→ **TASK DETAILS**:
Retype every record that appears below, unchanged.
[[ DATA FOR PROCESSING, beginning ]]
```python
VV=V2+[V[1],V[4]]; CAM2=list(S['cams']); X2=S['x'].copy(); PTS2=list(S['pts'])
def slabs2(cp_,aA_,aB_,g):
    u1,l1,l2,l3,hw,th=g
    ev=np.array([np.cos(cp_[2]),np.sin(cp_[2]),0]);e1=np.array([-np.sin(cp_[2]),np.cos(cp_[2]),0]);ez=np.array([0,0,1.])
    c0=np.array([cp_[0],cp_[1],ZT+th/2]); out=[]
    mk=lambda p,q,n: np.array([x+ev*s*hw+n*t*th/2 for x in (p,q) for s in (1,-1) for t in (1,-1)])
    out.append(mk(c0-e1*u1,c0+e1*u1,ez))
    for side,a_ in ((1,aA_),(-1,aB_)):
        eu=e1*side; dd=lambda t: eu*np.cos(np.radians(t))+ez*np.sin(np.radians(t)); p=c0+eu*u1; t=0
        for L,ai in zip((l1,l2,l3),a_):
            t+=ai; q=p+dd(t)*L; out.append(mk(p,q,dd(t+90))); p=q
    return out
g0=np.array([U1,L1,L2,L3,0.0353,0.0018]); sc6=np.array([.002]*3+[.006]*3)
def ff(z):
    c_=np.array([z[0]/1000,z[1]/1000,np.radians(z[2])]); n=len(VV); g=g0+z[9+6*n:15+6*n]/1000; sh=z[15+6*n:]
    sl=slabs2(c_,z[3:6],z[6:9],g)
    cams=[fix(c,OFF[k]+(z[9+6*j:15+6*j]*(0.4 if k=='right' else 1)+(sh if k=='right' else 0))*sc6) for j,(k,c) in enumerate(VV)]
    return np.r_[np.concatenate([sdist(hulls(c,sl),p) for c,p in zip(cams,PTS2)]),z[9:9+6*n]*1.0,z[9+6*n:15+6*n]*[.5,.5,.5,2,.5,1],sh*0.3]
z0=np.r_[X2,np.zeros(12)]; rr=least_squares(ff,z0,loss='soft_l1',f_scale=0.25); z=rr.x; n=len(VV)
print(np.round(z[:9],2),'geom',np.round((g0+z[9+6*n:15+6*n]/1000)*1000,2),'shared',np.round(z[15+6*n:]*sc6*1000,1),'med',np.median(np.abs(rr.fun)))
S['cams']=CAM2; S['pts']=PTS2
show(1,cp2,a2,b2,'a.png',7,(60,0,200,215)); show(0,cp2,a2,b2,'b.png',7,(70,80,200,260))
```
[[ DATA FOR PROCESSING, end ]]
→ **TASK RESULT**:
```python
VV=V2+[V[1],V[4]]; CAM2=list(S['cams']); X2=S['x'].copy(); PTS2=list(S['pts'])
def slabs2(cp_,aA_,aB_,g):
    u1,l1,l2,l3,hw,th=g
    ev=np.array([np.cos(cp_[2]),np.sin(cp_[2]),0]);e1=np.array([-np.sin(cp_[2]),np.cos(cp_[2]),0]);ez=np.array([0,0,1.])
    c0=np.array([cp_[0],cp_[1],ZT+th/2]); out=[]
    mk=lambda p,q,n: np.array([x+ev*s*hw+n*t*th/2 for x in (p,q) for s in (1,-1) for t in (1,-1)])
    out.append(mk(c0-e1*u1,c0+e1*u1,ez))
    for side,a_ in ((1,aA_),(-1,aB_)):
        eu=e1*side; dd=lambda t: eu*np.cos(np.radians(t))+ez*np.sin(np.radians(t)); p=c0+eu*u1; t=0
        for L,ai in zip((l1,l2,l3),a_):
            t+=ai; q=p+dd(t)*L; out.append(mk(p,q,dd(t+90))); p=q
    return out
g0=np.array([U1,L1,L2,L3,0.0353,0.0018]); sc6=np.array([.002]*3+[.006]*3)
def ff(z):
    c_=np.array([z[0]/1000,z[1]/1000,np.radians(z[2])]); n=len(VV); g=g0+z[9+6*n:15+6*n]/1000; sh=z[15+6*n:]
    sl=slabs2(c_,z[3:6],z[6:9],g)
    cams=[fix(c,OFF[k]+(z[9+6*j:15+6*j]*(0.4 if k=='right' else 1)+(sh if k=='right' else 0))*sc6) for j,(k,c) in enumerate(VV)]
    return np.r_[np.concatenate([sdist(hulls(c,sl),p) for c,p in zip(cams,PTS2)]),z[9:9+6*n]*1.0,z[9+6*n:15+6*n]*[.5,.5,.5,2,.5,1],sh*0.3]
z0=np.r_[X2,np.zeros(12)]; rr=least_squares(ff,z0,loss='soft_l1',f_scale=0.25); z=rr.x; n=len(VV)
print(np.round(z[:9],2),'geom',np.round((g0+z[9+6*n:15+6*n]/1000)*1000,2),'shared',np.round(z[15+6*n:]*sc6*1000,1),'med',np.median(np.abs(rr.fun)))
S['cams']=CAM2; S['pts']=PTS2
show(1,cp2,a2,b2,'a.png',7,(60,0,200,215)); show(0,cp2,a2,b2,'b.png',7,(70,80,200,260))
```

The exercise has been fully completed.